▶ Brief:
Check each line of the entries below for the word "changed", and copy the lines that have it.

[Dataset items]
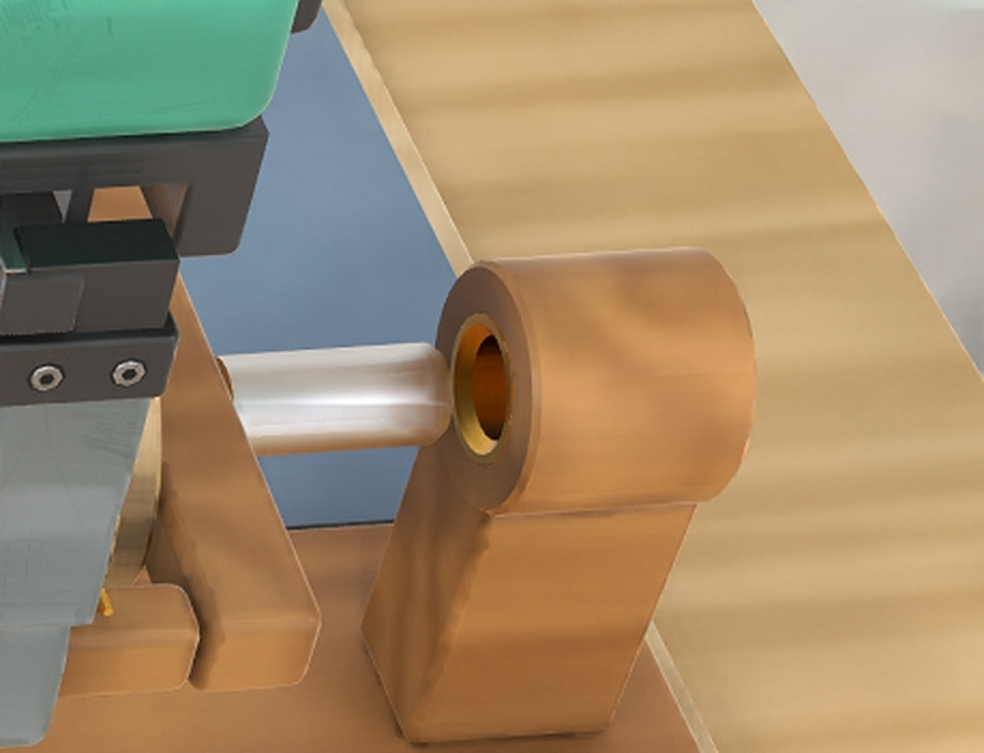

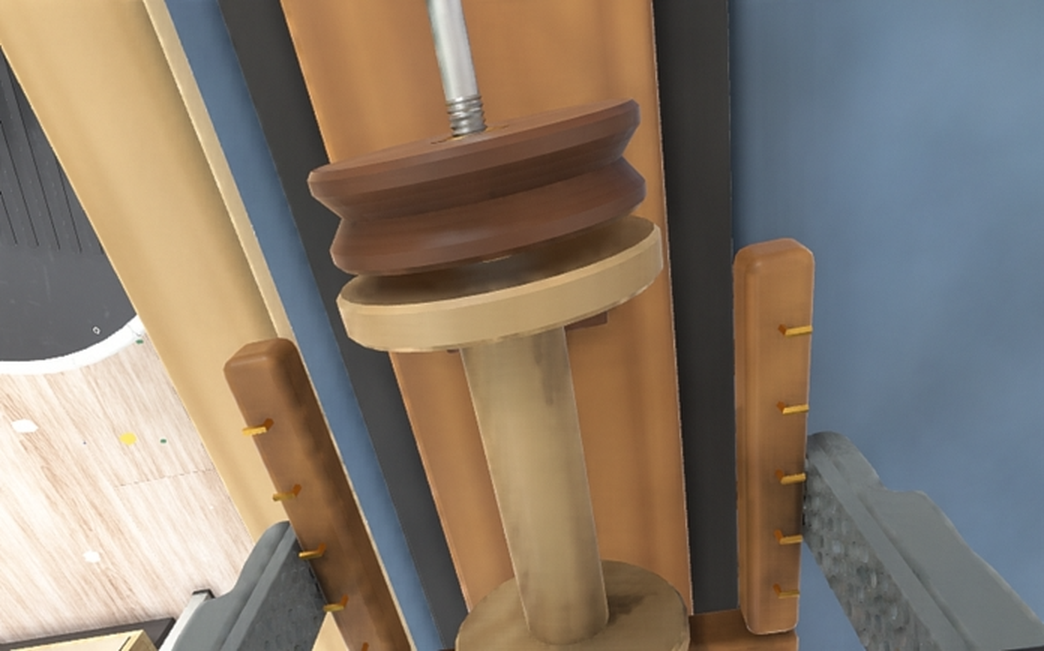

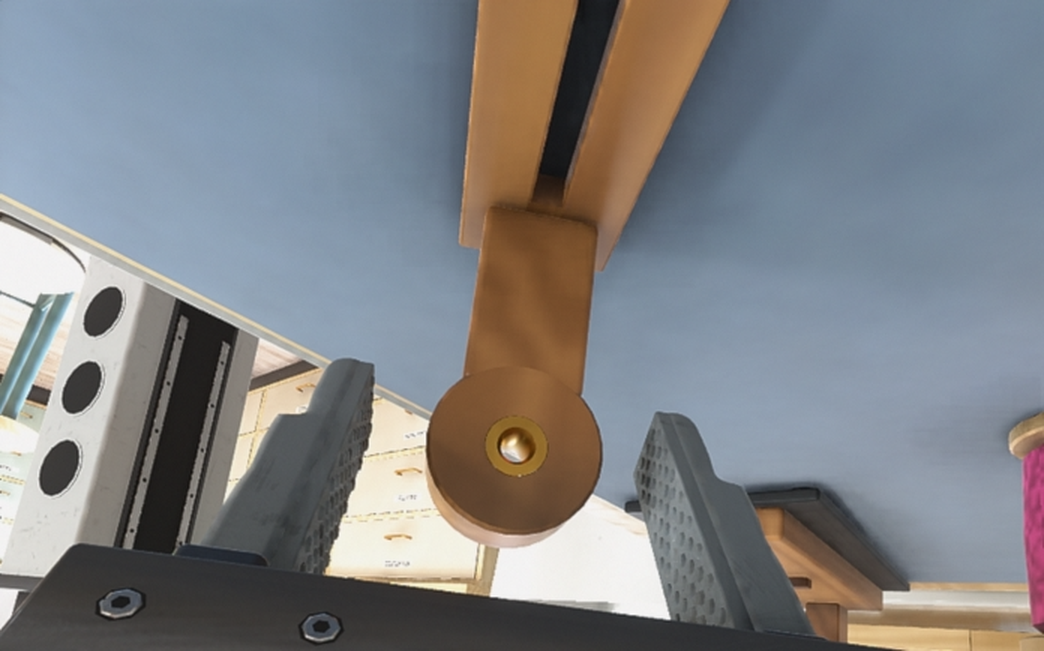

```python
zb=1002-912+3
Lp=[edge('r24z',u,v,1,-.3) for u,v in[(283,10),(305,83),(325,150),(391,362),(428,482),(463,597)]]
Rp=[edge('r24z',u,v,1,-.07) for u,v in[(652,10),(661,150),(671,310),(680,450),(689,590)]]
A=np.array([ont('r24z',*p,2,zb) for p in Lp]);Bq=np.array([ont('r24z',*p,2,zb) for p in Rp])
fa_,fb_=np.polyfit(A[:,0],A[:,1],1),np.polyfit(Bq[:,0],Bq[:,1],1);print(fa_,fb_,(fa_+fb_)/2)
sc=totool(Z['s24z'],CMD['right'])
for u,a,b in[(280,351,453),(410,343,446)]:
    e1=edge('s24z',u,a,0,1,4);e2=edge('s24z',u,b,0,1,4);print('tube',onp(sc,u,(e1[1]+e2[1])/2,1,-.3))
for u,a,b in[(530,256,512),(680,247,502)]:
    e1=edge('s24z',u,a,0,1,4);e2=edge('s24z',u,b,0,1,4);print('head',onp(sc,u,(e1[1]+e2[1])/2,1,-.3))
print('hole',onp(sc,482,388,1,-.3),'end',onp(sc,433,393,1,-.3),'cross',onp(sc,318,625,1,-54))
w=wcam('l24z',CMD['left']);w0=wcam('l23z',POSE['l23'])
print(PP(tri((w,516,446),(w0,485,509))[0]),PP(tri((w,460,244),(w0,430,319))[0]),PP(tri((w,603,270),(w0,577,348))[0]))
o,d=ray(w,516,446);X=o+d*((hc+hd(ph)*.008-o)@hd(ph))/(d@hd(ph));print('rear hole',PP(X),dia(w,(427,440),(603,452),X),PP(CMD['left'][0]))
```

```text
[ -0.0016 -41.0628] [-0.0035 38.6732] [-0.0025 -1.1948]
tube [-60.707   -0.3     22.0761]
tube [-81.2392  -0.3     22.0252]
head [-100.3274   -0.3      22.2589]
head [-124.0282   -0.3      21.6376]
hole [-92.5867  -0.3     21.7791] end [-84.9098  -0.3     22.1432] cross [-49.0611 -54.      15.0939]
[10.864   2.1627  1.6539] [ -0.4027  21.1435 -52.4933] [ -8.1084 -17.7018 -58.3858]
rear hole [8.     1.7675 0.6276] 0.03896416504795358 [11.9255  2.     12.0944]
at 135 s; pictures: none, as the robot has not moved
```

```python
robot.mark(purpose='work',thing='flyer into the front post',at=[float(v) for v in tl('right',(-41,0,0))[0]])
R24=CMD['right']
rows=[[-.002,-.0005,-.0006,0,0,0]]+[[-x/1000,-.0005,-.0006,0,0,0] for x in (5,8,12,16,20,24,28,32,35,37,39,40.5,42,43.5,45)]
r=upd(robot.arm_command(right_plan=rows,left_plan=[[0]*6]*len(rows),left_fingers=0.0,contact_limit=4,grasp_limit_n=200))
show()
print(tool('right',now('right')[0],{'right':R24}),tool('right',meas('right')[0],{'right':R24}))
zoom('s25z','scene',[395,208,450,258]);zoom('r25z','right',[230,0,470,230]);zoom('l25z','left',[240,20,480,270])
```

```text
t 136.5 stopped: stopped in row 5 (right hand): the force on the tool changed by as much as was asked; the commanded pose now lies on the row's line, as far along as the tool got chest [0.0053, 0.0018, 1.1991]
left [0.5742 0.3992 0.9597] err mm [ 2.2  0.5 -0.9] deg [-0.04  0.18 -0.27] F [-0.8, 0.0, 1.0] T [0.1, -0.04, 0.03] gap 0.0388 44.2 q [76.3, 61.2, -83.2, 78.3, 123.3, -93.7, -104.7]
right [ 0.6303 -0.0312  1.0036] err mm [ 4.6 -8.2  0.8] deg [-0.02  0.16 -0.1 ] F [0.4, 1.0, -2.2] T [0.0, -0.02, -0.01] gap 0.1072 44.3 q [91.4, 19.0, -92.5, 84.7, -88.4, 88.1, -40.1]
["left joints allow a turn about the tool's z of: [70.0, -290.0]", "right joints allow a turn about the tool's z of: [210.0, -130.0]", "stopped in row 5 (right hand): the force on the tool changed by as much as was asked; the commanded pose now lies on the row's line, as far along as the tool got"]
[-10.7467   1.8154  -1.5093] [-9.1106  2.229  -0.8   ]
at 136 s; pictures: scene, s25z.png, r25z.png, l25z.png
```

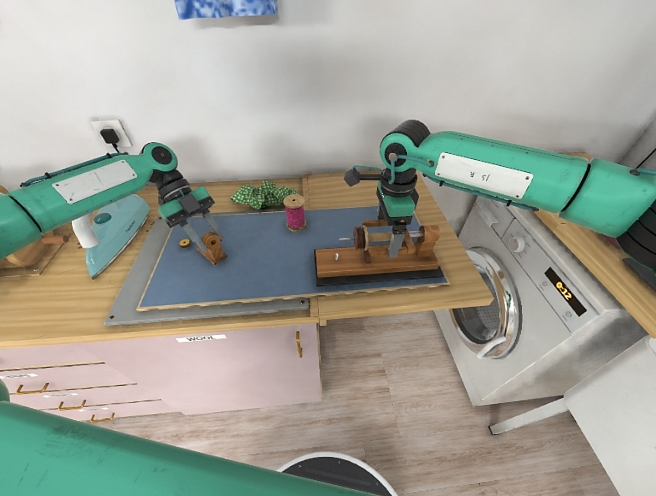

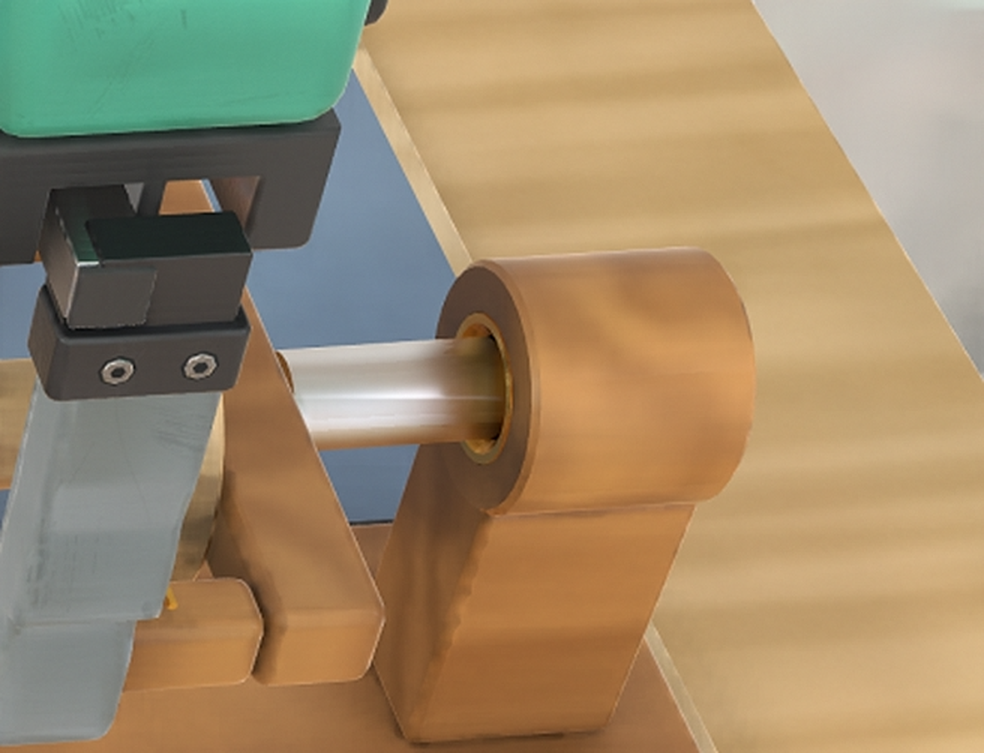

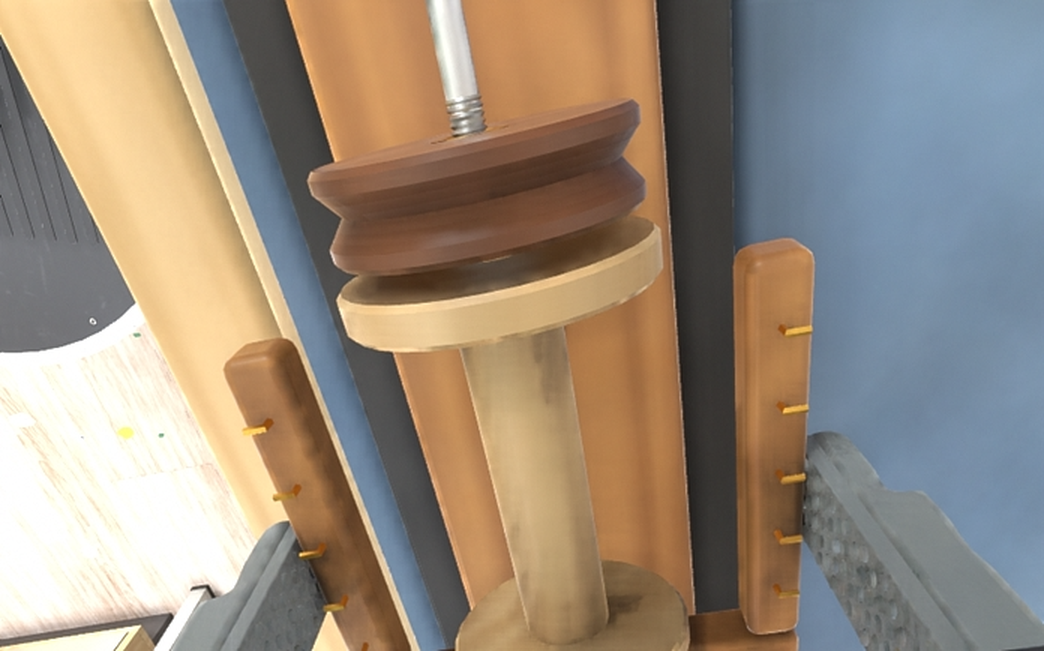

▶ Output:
t 136.5 stopped: stopped in row 5 (right hand): the force on the tool changed by as much as was asked; the commanded pose now lies on the row's line, as far along as the tool got chest [0.0053, 0.0018, 1.1991]
["left joints allow a turn about the tool's z of: [70.0, -290.0]", "right joints allow a turn about the tool's z of: [210.0, -130.0]", "stopped in row 5 (right hand): the force on the tool changed by as much as was asked; the commanded pose now lies on the row's line, as far along as the tool got"]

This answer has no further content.